Discussion
Female hydrocele, also named a cyst of the canal of Nuck ,
is an unusual diagnosis with only about 400 reported cases. Because this entity
is not
mentioned even in comprehensive surgical and gynecologic
textbooks, many physicians are unaware of its very existence.
In the male fetus, an evagination of the parietal peritoneum,
the processus vaginalis, accompanies the testis as it descends into the scrotum.
The same gloved fingerlike processus vaginalis, named the canal of Nuck after a 17th century Dutch
anatomist, follows the round ligament of the uterus as it passes through the female inguinal canal. Normally
this peritoneal evagination undergoes obliteration soon after birth in both
sexes. If it remains completely patent, it forms an avenue for an indirect
inguinal hernia.
Partial proximal obliteration, which leaves the distal
portion of the processus vaginalis open, creates the anatomic prerequisite for
a hydrocele of the spermatic cord and a cyst of the canal of Nuck ,
respectively. An imbalance of fluid secretion and absorption by the secretory
membrane lining the processus vaginalis may eventuate in the development of a
cystic swelling.
Hypersecretion or underabsorption may result from
inflammation, trauma, or impairment of lymphatic drainage, for instance, owing
to a large hernia, but in most cases it is idiopathic. The histologic
composition of a cyst of the canal
of Nuck reflects its
peritoneal origin: a variously thick fibrous outer wall containing blood
vessels and occasionally smooth muscle fibers, lined on the inside with a
single layer of mesothelial cells. The diagnosis of a female hydrocele is
seldom made on the basis of clinical findings alone. In fact, most of the cases reported in the literature were
diagnosed at surgery performed for suspected inguinal hernias. Patients usually
have a painless or moderately painful fluctuant inguinal mass, which is
irreducible and can be transilluminated if large enough. There are no acute abdominal
symptoms as with an incarcerated inguinal hernia, for which it is often
mistaken. Clinical diagnosis is even made more difficult by the fact that in
one third of the patients, a concomitant inguinal hernia is found. There are
many differential diagnoses for groin masses. Most commonly they are caused by inguinal
or femoral hernias, followed by enlarged lymph nodes and soft tissue tumors (eg,
lipomas, leiomyomas, and endometriosis of the round ligament). Further down the
list are vascular abnormalities (eg, arterial and venous aneurysms) and some
very rare entities such as ganglion cysts protruding out of the hip joint and
paraspinal abscesses surfacing in the groin. High-resolution sonography can identify the
nature of groin tumors in most cases or at least can narrow down the list of
differential diagnoses.
To the best of our knowledge, there has been only 1 report
dealing with the sonographic appearance of hydrocele of the canal of Nuck .
Anderson et al found
a tubular anechoic mass extending along the course of the round ligament
without any internal structures, thus representing a unilocular hydrocele. Miklos
et al described sonographically guided placement of a hook-wire needle to
facilitate surgical exposure of a multicystic hydrocele of the canal of Nuck without further detailing its
sonographic features.
Multiloculated hydroceles are reported in female as well as
in male patients, so internal septations are obviously not uncommon. As for the
somewhat strange internal structures in our cases (cysts within cysts), we can
only speculate. We assume that they represent remnants of a futile attempt by
nature at obliteration.
There are few conditions that can be confused with hydrocele
of the canal of Nuck on sonography. Malignant lymphomas
may at first glance have the appearance of anechoic cysts but show abundant
vasculature on color-coded Doppler sonography. Generally, we would suggest
color Doppler interrogation of all seemingly cystic structures to rule out a
vascularized structure before performing interventional measures. An incarcerated
hernia contains fluid, but there is always a solid, mostly hyperechoic
component protruding out of the hernial orifice into the sac, representing
compressed omentum or intestine (Figure 3).

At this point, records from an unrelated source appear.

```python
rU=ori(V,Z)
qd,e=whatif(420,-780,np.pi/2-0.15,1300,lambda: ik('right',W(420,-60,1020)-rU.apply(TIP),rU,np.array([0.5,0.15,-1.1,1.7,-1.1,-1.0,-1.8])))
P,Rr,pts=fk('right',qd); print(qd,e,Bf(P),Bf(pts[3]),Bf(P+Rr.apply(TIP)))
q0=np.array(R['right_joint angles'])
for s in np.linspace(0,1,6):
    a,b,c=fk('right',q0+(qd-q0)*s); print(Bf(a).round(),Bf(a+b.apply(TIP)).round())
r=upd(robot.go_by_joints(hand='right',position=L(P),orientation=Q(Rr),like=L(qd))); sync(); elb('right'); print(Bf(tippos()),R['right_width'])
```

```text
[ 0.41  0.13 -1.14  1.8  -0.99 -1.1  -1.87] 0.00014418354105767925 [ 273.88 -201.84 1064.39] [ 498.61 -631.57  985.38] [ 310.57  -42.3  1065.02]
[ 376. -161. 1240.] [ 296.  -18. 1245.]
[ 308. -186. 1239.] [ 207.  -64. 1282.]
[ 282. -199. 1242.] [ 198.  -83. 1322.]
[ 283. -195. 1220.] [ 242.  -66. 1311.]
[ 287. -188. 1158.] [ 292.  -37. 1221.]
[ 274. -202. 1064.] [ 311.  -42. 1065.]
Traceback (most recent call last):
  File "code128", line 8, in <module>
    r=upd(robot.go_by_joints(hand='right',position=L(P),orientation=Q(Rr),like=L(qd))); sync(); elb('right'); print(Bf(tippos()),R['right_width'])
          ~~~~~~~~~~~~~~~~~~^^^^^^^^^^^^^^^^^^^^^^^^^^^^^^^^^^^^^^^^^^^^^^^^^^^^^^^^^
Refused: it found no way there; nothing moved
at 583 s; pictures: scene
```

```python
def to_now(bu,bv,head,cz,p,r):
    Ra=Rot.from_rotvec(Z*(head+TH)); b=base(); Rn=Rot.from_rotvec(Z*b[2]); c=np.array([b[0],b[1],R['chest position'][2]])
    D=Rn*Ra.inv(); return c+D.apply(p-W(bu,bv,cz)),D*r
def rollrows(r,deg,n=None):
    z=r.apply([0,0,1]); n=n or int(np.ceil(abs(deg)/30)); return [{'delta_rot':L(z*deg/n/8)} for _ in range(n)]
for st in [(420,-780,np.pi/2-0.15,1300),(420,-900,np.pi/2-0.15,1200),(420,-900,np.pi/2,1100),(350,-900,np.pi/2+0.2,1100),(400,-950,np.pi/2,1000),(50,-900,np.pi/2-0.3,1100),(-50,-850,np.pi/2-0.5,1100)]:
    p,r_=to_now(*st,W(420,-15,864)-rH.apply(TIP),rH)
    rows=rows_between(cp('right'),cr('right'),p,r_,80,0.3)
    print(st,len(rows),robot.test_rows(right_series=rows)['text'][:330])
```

Abscesses, apart from occurring in
an entirely different clinical setting, usually have an irregular
hypoechoic wall and echogenic debris or gas bubbles in their contents. The
peculiar sonographic morphologic features of hydrocele of the canal of Nuck ,
namely, a cystic mass with a fine circumferential echogenic margin, possibly with septa or cystic internal structures, make high-resolution
sonography the imaging modality of choice for diagnosing this entity.
In conclusion, hydrocele of the canal of Nuck
is a rare developmental disorder, but it ought to be on the differential
diagnosis list of groin tumors in female patients. The ultrasound community especially
should be aware of this entity because this diagnosis can readily and
confidently be established on the basis of sonography. A concomitant
inguinal hernia can be shown or ruled out in the same way. Although surgical
excision is curative and therefore the treatment of choice, in our
opinion, sonographically guided aspiration can be used to temporarily alleviate
patient discomfort in this absolutely benign condition.